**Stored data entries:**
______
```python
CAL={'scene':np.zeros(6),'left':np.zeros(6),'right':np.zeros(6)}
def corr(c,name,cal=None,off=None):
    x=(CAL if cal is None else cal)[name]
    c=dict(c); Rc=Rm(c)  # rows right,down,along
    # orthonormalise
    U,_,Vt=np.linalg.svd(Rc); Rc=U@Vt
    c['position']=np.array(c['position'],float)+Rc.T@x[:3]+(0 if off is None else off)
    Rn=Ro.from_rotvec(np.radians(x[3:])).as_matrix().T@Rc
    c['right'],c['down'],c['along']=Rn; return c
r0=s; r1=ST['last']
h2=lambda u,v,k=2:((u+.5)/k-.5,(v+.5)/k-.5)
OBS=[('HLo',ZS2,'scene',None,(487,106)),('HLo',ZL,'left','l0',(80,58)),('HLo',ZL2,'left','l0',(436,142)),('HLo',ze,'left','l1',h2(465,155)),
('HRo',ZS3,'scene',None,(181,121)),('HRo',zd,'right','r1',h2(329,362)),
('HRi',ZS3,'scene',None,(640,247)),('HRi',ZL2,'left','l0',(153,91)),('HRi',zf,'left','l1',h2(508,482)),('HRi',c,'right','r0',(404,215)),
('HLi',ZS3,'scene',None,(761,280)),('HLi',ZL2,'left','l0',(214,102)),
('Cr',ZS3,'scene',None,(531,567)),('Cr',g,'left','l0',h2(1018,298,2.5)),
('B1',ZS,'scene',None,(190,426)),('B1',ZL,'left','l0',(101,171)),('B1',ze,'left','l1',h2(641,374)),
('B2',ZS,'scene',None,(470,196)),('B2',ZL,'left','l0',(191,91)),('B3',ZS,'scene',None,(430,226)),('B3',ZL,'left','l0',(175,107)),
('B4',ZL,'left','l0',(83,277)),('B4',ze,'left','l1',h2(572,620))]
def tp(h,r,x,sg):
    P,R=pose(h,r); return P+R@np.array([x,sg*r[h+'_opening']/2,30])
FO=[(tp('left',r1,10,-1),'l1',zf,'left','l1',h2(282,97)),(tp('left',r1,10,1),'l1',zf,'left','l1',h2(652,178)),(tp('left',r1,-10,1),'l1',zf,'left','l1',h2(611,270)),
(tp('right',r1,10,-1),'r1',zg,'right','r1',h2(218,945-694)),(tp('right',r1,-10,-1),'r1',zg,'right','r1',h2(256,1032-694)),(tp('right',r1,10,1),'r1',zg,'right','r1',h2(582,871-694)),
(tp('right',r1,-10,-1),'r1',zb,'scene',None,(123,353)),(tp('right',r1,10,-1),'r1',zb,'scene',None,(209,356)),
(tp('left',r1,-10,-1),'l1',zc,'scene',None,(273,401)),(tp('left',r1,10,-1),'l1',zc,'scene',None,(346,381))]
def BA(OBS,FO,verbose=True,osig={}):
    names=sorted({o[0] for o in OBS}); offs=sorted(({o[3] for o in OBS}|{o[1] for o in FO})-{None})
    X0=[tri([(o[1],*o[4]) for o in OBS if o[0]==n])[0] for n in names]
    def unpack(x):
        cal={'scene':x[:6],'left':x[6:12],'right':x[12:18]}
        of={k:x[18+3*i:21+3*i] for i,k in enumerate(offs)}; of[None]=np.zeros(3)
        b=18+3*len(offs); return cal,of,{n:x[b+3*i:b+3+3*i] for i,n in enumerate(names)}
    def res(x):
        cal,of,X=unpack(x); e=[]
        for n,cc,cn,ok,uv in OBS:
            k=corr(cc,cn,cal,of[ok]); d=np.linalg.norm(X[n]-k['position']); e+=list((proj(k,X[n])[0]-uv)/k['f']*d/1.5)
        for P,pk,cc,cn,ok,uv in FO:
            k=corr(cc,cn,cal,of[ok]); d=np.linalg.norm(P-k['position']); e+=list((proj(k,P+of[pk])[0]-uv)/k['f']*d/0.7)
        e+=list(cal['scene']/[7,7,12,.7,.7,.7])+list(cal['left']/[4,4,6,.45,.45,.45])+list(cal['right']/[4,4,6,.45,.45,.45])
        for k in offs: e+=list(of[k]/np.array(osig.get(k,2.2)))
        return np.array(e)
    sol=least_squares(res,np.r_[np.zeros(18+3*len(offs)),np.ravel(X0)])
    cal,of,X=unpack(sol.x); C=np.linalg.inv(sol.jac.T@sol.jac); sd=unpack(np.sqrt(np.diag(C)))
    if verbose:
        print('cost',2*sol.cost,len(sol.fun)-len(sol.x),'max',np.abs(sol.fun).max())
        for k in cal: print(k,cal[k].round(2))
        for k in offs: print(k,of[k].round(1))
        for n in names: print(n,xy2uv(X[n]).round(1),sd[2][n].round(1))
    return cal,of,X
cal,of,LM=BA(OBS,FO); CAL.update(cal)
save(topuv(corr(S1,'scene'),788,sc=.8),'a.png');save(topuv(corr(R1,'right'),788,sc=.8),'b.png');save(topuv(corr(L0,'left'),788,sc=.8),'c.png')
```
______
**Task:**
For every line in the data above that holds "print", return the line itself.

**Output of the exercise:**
        print('cost',2*sol.cost,len(sol.fun)-len(sol.x),'max',np.abs(sol.fun).max())
        for k in cal: print(k,cal[k].round(2))
        for k in offs: print(k,of[k].round(1))
        for n in names: print(n,xy2uv(X[n]).round(1),sd[2][n].round(1))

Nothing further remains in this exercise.